- Tournament logo
- Classification: Division I
- Season: 2010–11
- Teams: 7
- Site: UCCU Center Orem, Utah
- Champions: North Dakota (1st title)
- Winning coach: Brian Jones (1st title)
- MVP: Patrick Mitchell (North Dakota)

= 2011 Great West Conference men's basketball tournament =

The 2011 Great West Conference men's basketball tournament took place March 10–12, 2011 in Orem, Utah. According to National Collegiate Athletic Association (NCAA) regulations, as a new Division I conference the Great West champion does not receive an automatic bid into the NCAA tournament until 2020. However, 2011 champion North Dakota received an automatic bid to the 2011 CollegeInsider.com Tournament. In the 2010 tournament the South Dakota Coyotes defeated the Houston Baptist Huskies to claim their first basketball tournament championship.

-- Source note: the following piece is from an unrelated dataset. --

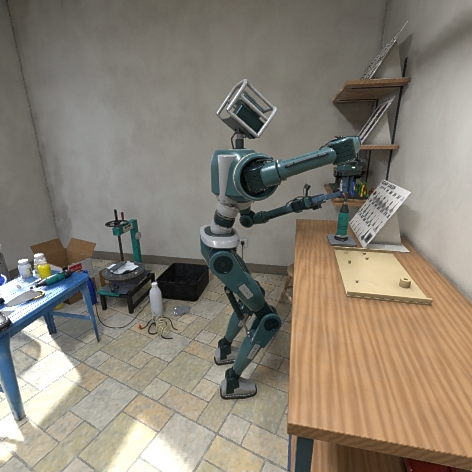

The third seeded Fighting Sioux of North Dakota defeated 2010 Great West tournament champion South Dakota 77–76 in a double-overtime thriller. The Coyotes had upset number 1 seed Utah Valley in the semi-finals. The game was won on a three-pointer from Sioux guard Josh Schuler with four seconds remaining. The championship result was a fitting end to a tournament that saw all six games decided by a total of eleven points. North Dakota's Patrick Mitchell was named tournament MVP.

==Format==
All seven conference members participated in the tournament with seeding based on results from the regular season; the number one seed received a bye to the semifinal round.